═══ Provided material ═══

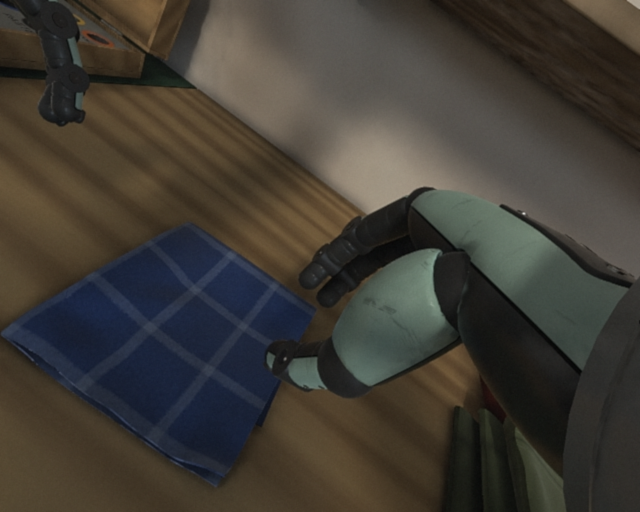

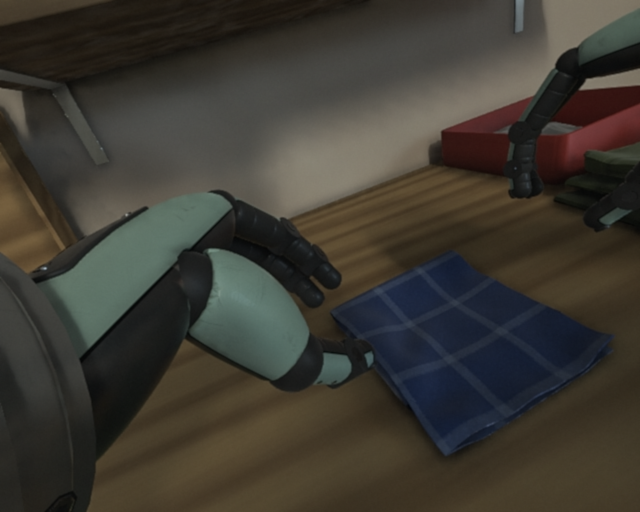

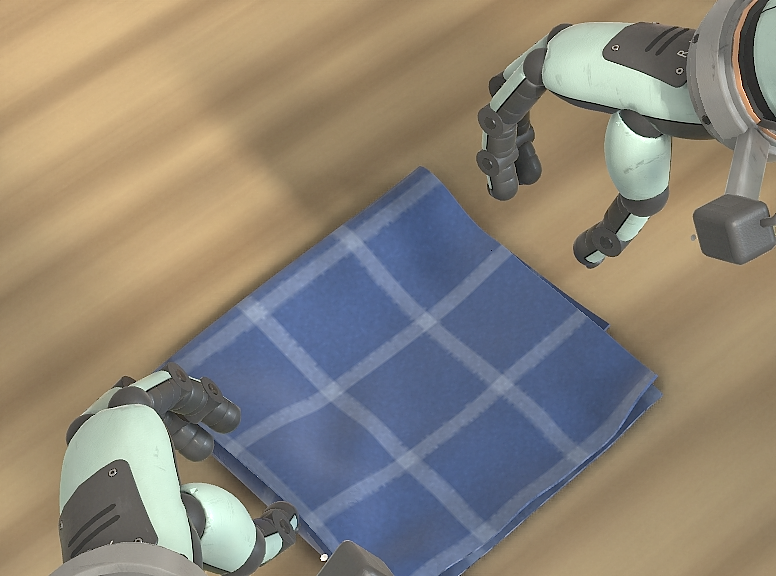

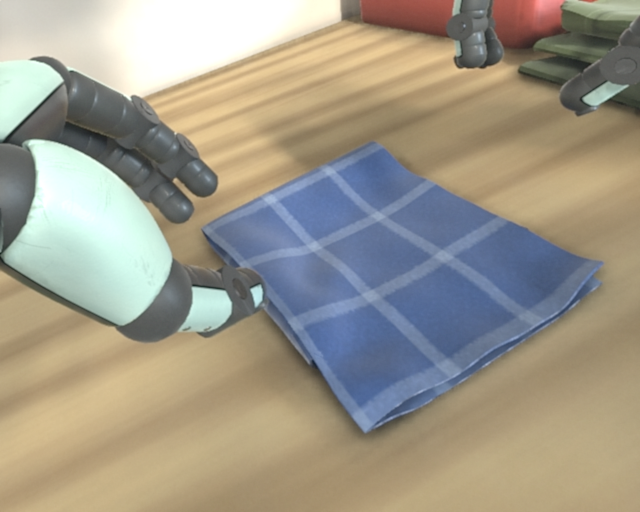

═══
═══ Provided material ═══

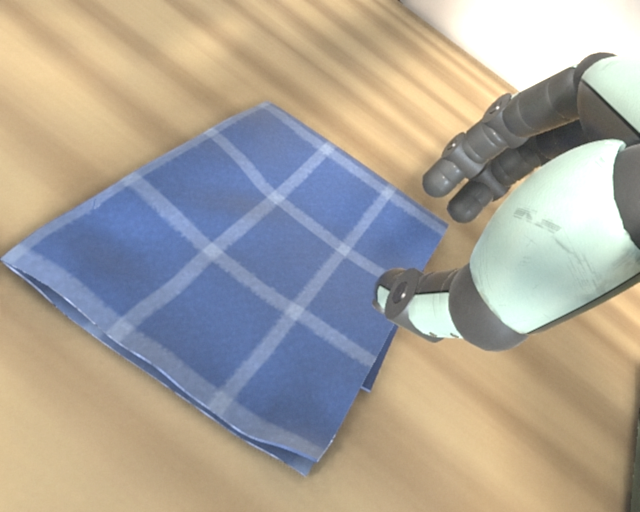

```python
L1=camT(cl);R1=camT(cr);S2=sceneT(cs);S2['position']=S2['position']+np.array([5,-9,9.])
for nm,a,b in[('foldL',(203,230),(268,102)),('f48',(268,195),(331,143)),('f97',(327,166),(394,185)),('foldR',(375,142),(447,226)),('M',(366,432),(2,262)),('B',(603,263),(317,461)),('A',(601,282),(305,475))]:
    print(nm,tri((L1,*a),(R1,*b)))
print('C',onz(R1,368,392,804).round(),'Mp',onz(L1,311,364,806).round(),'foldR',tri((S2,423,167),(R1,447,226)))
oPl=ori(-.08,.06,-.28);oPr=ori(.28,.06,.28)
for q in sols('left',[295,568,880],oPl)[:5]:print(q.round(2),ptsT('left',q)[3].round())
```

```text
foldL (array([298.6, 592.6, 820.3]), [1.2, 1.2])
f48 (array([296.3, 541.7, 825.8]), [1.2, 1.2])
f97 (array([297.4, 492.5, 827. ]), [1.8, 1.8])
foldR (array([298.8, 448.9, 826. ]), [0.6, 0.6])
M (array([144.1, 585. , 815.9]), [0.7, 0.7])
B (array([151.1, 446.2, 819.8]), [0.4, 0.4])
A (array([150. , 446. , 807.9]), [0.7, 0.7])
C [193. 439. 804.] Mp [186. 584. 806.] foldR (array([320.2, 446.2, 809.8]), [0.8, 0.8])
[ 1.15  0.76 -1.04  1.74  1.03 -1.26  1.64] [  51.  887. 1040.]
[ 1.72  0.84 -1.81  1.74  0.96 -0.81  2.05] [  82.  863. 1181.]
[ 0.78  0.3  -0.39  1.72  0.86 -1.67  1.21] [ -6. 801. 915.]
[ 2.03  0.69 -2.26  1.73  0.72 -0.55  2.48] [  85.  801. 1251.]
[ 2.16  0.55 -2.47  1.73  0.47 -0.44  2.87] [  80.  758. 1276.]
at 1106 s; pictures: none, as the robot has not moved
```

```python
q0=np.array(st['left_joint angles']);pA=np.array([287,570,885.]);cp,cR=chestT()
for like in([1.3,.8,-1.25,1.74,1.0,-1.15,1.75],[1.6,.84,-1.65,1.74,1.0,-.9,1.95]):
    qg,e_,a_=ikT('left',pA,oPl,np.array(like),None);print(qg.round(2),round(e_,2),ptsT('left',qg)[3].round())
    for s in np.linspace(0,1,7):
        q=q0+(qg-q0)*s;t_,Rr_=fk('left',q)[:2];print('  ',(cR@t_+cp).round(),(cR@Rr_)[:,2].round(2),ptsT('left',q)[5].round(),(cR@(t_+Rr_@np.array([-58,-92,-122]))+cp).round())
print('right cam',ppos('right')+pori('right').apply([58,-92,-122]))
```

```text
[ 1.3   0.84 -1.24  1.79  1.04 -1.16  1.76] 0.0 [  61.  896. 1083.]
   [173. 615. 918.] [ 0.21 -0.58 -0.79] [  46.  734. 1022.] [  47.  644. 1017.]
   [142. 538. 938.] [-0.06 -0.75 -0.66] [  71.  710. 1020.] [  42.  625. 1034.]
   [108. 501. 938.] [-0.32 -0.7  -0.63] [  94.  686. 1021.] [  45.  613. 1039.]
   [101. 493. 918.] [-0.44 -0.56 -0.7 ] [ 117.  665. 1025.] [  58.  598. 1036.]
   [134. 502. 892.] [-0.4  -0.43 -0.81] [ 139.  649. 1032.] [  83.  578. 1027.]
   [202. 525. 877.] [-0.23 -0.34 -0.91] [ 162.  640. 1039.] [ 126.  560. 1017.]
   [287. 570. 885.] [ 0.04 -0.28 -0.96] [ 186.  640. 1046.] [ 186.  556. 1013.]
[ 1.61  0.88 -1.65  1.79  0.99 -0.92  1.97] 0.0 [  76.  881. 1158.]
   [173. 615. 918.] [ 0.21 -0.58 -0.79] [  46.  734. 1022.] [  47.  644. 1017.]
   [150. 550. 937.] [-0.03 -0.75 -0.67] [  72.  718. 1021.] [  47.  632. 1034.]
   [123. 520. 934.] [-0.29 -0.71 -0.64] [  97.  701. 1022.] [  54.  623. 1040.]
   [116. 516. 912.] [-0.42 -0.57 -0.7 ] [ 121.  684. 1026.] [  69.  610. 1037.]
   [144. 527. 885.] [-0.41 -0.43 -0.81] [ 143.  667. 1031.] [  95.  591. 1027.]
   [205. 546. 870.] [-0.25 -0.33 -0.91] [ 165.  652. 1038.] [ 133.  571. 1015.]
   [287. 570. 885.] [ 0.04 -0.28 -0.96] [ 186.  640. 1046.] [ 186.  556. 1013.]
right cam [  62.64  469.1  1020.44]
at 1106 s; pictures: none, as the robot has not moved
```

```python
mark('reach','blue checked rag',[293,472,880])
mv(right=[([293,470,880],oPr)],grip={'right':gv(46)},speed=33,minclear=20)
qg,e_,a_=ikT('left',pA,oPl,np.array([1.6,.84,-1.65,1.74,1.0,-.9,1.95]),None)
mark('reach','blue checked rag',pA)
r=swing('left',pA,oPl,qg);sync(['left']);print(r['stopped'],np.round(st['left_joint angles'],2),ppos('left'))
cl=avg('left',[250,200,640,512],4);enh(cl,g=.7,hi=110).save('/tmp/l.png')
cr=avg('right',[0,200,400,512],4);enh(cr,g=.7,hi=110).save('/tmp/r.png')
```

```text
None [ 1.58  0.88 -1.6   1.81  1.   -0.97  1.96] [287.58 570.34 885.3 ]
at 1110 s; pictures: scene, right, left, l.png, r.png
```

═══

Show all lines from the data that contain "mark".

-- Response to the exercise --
mark('reach','blue checked rag',[293,472,880])
mark('reach','blue checked rag',pA)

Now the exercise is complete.